The Austin Chronicle

https://www.austinchronicle.com/events/film/2023-04-21/river/

River

Not rated, 75 min. Directed by Jennifer Peedom, Joseph Nizeti. Narrated by Willem Dafoe.

REVIEWED By Richard Whittaker, Fri., April 21, 2023

Two films. One narrator. One orchestra. One director. And they begin in almost exactly the same way. Black-and-white footage of musicians tuning up, and Willem Dafoe joking lightly at the microphone. This simple set-up is oddly reminiscent of the opening to Disney's Fantasia, in that it precedes an extraordinary cavalcade of images that will leave your eyes open in wonder and your heart overflowing like a weir in the rainy season.

In 2018, Dafoe narrated Mountain, a conceptual documentary about humanity's surprisingly brief relationships with the highest wild places. The text was taken from Robert McFarlane's Mountains of the Mind, and the Australian Chamber Orchestra performed a score by their lead, Richard Tognetti, all under the directorial eye of Jennifer Peedom.
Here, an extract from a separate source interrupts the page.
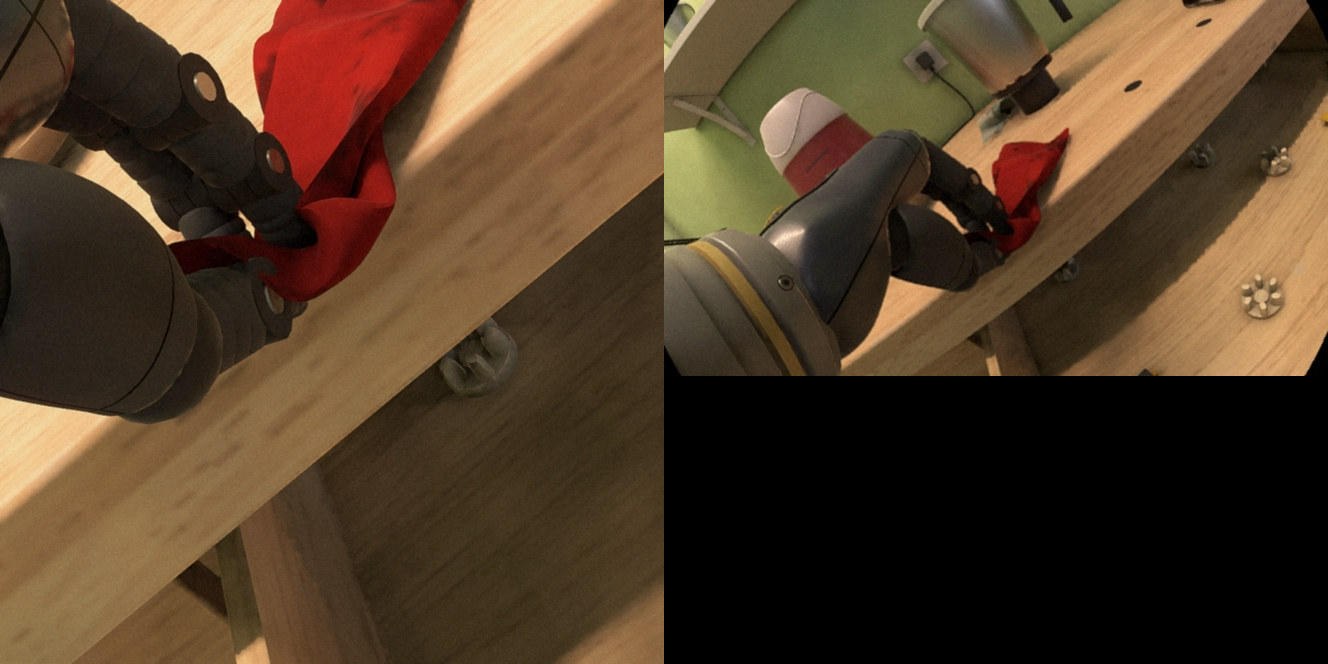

Now the ensemble gathers again (with Peedom joined by Joseph Nizeti as co-director) for River, a work that is equally enthralling, captivating, and insightful.

Mountain's thesis – beyond its beauty – was that people have only interacted with peaks for a few centuries, having previously eschewed them as bleak, cold, and dangerous places. But River posits a different view: that the Anthropocene epoch of humanity's existence was only facilitated by rivers: for water, transport, power, myth, community. Yet, much like mountains, our relationship with them has changed dramatically in recent times – how to run them as machines, as Dafoe intones from McFarlane's words.
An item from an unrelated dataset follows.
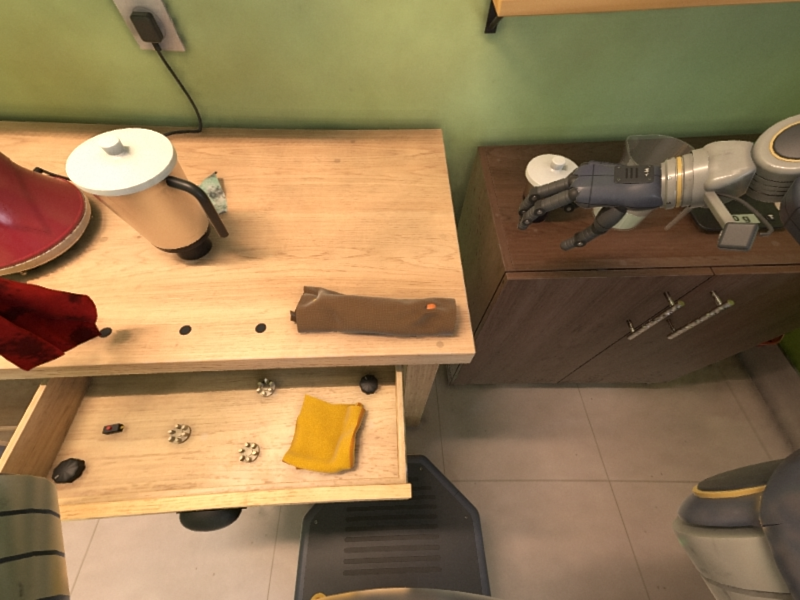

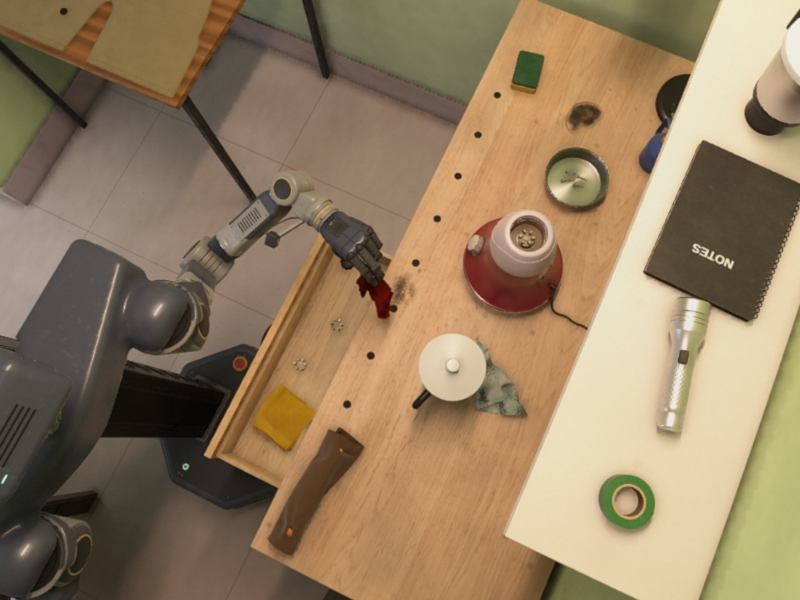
Much as with Mountain, the power of River is not in presenting a radical new idea: It is in synthesizing what we already know and presenting it as a holistic whole. We know that we have turned rivers from mystical places into resources, but in its sumptuous 75-minute delivery River allows us to see the flow of that narrative. And it is beyond gorgeous, as visually dazzling (if not quite as stomach-churning for acrophobics) as Mountain: luscious landscapes of quiet streams, poisoned fish and angular dams presented as abstract patterns, and the quiet joy of swimming.
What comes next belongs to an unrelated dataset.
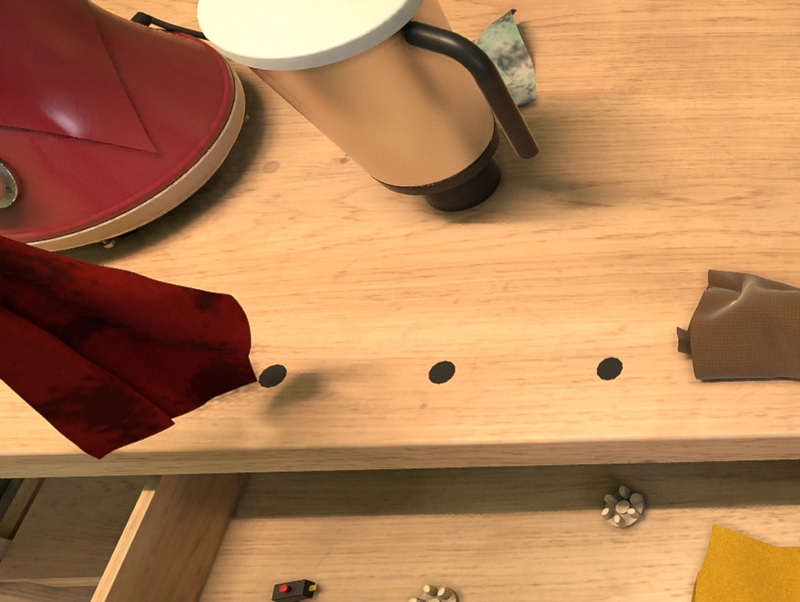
It's fascinating that River, originally released in Australia and the UK in 2022, finally gets a U.S. release for Earth Day 2023, and hot on the heels of the far more didactic drama How to Blow Up a Pipeline. Yet River is no less a work of polemic than its more openly revolutionary peer. The first half of the documentary is about our historical relationship with water: the second, about our current state of unbalance. And having Dafoe, with that gentle, forceful, menacing, soulful, and tender voice deliver the message – no stats but plenty of evocative facts about how much damage we have done and continue to do – brings the message home.

Yes, River flows in the wake of other documentaries, and some have called it redundant. But it is rather another drop in the flood of documentaries, and without all those drops, especially one so beautiful and challenging, there will never be any erosion of our antipathy to change. If the purpose of Mountain was to humble the viewer, then River is intended to quietly terrify us. Maybe that's exactly what we need.